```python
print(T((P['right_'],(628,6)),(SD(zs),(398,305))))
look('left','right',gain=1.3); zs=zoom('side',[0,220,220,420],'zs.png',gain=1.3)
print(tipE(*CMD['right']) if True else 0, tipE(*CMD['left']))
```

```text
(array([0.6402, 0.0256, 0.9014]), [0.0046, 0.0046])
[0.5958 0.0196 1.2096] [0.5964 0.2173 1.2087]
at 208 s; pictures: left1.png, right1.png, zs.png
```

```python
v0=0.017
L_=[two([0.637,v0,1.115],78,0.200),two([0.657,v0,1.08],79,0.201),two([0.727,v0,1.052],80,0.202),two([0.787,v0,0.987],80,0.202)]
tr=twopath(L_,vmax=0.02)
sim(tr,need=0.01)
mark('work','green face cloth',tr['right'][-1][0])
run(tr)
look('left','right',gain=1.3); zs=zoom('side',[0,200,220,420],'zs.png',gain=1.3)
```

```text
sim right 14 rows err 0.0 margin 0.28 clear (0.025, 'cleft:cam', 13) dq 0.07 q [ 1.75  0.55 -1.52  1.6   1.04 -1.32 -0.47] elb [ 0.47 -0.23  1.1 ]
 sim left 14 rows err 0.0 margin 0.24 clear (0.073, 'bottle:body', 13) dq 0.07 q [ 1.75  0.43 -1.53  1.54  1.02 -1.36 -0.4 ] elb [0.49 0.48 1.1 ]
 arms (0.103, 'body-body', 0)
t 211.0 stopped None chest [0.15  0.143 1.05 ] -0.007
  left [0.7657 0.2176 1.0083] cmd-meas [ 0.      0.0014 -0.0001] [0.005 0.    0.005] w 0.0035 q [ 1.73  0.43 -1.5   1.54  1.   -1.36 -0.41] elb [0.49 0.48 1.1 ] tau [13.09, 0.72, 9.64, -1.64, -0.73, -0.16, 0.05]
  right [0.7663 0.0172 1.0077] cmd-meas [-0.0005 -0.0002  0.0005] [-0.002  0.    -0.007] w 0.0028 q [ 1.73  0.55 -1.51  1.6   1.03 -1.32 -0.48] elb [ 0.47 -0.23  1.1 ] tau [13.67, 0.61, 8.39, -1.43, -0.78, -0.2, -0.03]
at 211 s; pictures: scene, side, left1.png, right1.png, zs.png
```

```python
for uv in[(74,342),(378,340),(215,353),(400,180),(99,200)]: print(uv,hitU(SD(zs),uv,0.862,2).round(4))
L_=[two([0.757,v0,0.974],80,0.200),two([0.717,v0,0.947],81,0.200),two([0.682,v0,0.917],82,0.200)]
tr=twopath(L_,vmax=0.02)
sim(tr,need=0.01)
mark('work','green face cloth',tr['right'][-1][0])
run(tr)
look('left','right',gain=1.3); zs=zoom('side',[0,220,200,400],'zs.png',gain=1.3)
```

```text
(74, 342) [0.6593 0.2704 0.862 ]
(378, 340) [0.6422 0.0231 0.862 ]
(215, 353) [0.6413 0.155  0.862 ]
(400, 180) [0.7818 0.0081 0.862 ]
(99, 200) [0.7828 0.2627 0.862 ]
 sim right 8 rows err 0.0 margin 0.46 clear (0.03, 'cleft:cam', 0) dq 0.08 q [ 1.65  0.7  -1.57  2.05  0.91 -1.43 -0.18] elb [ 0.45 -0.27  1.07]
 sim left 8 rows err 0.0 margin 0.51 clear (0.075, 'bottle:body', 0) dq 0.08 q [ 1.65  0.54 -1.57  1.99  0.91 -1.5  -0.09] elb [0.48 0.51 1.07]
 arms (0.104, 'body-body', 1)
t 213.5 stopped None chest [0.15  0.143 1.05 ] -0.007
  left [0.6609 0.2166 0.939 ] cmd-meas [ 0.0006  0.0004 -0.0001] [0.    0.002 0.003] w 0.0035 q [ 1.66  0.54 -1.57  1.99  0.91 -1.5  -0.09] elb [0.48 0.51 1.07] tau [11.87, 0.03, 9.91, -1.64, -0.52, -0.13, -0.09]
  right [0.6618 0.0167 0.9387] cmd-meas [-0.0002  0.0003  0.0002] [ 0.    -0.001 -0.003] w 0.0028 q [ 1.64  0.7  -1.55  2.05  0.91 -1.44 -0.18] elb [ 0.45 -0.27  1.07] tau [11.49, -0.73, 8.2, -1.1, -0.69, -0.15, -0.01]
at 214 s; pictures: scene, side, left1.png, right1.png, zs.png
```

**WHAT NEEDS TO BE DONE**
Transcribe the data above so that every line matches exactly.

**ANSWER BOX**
```python
print(T((P['right_'],(628,6)),(SD(zs),(398,305))))
look('left','right',gain=1.3); zs=zoom('side',[0,220,220,420],'zs.png',gain=1.3)
print(tipE(*CMD['right']) if True else 0, tipE(*CMD['left']))
```

```text
(array([0.6402, 0.0256, 0.9014]), [0.0046, 0.0046])
[0.5958 0.0196 1.2096] [0.5964 0.2173 1.2087]
at 208 s; pictures: left1.png, right1.png, zs.png
```

```python
v0=0.017
L_=[two([0.637,v0,1.115],78,0.200),two([0.657,v0,1.08],79,0.201),two([0.727,v0,1.052],80,0.202),two([0.787,v0,0.987],80,0.202)]
tr=twopath(L_,vmax=0.02)
sim(tr,need=0.01)
mark('work','green face cloth',tr['right'][-1][0])
run(tr)
look('left','right',gain=1.3); zs=zoom('side',[0,200,220,420],'zs.png',gain=1.3)
```

```text
sim right 14 rows err 0.0 margin 0.28 clear (0.025, 'cleft:cam', 13) dq 0.07 q [ 1.75  0.55 -1.52  1.6   1.04 -1.32 -0.47] elb [ 0.47 -0.23  1.1 ]
 sim left 14 rows err 0.0 margin 0.24 clear (0.073, 'bottle:body', 13) dq 0.07 q [ 1.75  0.43 -1.53  1.54  1.02 -1.36 -0.4 ] elb [0.49 0.48 1.1 ]
 arms (0.103, 'body-body', 0)
t 211.0 stopped None chest [0.15  0.143 1.05 ] -0.007
  left [0.7657 0.2176 1.0083] cmd-meas [ 0.      0.0014 -0.0001] [0.005 0.    0.005] w 0.0035 q [ 1.73  0.43 -1.5   1.54  1.   -1.36 -0.41] elb [0.49 0.48 1.1 ] tau [13.09, 0.72, 9.64, -1.64, -0.73, -0.16, 0.05]
  right [0.7663 0.0172 1.0077] cmd-meas [-0.0005 -0.0002  0.0005] [-0.002  0.    -0.007] w 0.0028 q [ 1.73  0.55 -1.51  1.6   1.03 -1.32 -0.48] elb [ 0.47 -0.23  1.1 ] tau [13.67, 0.61, 8.39, -1.43, -0.78, -0.2, -0.03]
at 211 s; pictures: scene, side, left1.png, right1.png, zs.png
```

```python
for uv in[(74,342),(378,340),(215,353),(400,180),(99,200)]: print(uv,hitU(SD(zs),uv,0.862,2).round(4))
L_=[two([0.757,v0,0.974],80,0.200),two([0.717,v0,0.947],81,0.200),two([0.682,v0,0.917],82,0.200)]
tr=twopath(L_,vmax=0.02)
sim(tr,need=0.01)
mark('work','green face cloth',tr['right'][-1][0])
run(tr)
look('left','right',gain=1.3); zs=zoom('side',[0,220,200,400],'zs.png',gain=1.3)
```

```text
(74, 342) [0.6593 0.2704 0.862 ]
(378, 340) [0.6422 0.0231 0.862 ]
(215, 353) [0.6413 0.155  0.862 ]
(400, 180) [0.7818 0.0081 0.862 ]
(99, 200) [0.7828 0.2627 0.862 ]
 sim right 8 rows err 0.0 margin 0.46 clear (0.03, 'cleft:cam', 0) dq 0.08 q [ 1.65  0.7  -1.57  2.05  0.91 -1.43 -0.18] elb [ 0.45 -0.27  1.07]
 sim left 8 rows err 0.0 margin 0.51 clear (0.075, 'bottle:body', 0) dq 0.08 q [ 1.65  0.54 -1.57  1.99  0.91 -1.5  -0.09] elb [0.48 0.51 1.07]
 arms (0.104, 'body-body', 1)
t 213.5 stopped None chest [0.15  0.143 1.05 ] -0.007
  left [0.6609 0.2166 0.939 ] cmd-meas [ 0.0006  0.0004 -0.0001] [0.    0.002 0.003] w 0.0035 q [ 1.66  0.54 -1.57  1.99  0.91 -1.5  -0.09] elb [0.48 0.51 1.07] tau [11.87, 0.03, 9.91, -1.64, -0.52, -0.13, -0.09]
  right [0.6618 0.0167 0.9387] cmd-meas [-0.0002  0.0003  0.0002] [ 0.    -0.001 -0.003] w 0.0028 q [ 1.64  0.7  -1.55  2.05  0.91 -1.44 -0.18] elb [ 0.45 -0.27  1.07] tau [11.49, -0.73, 8.2, -1.1, -0.69, -0.15, -0.01]
at 214 s; pictures: scene, side, left1.png, right1.png, zs.png
```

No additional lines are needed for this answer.